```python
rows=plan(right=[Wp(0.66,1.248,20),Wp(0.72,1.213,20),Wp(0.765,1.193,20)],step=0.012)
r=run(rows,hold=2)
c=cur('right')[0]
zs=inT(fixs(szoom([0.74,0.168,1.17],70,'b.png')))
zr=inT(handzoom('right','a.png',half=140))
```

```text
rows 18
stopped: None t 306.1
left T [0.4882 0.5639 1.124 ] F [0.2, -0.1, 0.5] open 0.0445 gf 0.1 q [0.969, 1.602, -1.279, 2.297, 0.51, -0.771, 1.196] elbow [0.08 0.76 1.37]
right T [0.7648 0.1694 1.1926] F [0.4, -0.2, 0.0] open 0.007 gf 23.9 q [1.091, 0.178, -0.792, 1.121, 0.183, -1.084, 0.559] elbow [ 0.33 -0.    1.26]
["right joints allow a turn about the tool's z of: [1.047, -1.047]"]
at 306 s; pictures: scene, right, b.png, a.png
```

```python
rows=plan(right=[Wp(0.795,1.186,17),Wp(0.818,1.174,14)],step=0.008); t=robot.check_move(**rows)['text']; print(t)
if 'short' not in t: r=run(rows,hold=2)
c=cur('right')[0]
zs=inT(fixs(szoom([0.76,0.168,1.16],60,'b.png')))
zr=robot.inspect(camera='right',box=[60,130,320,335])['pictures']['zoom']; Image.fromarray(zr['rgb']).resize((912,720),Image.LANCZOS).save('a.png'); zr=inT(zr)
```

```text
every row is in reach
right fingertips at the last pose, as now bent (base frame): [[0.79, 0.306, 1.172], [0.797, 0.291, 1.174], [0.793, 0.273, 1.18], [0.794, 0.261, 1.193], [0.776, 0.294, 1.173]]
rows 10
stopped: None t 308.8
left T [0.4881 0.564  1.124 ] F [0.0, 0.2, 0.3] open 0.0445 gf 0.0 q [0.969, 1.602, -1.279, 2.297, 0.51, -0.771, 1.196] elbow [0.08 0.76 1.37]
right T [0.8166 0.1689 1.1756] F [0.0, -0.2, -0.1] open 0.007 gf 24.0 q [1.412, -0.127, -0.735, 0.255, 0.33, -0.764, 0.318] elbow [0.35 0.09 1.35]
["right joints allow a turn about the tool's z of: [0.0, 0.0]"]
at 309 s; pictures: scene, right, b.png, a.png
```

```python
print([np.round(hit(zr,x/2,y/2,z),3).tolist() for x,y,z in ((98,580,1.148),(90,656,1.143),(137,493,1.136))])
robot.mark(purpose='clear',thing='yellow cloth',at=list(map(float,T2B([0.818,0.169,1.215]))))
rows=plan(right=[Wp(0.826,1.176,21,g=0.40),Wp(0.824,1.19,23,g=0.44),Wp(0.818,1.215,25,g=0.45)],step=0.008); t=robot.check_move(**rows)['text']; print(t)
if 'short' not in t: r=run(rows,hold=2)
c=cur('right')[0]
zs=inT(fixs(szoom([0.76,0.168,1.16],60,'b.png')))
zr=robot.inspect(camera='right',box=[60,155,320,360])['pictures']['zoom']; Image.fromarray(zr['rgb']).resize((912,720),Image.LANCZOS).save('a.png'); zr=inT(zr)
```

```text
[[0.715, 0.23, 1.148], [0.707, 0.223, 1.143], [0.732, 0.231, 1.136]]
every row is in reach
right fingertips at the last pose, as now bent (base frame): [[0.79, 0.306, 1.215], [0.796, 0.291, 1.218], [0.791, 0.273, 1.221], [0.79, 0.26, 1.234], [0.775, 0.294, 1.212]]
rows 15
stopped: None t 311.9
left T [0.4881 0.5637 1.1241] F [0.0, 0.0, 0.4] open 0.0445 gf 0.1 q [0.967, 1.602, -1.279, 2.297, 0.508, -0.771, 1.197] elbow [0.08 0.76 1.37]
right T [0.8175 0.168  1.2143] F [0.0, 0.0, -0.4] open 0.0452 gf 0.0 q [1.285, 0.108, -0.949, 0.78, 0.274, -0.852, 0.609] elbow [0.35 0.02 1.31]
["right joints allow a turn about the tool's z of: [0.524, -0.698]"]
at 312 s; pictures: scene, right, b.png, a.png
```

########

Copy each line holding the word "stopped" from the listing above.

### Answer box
stopped: None t 306.1
stopped: None t 308.8
stopped: None t 311.9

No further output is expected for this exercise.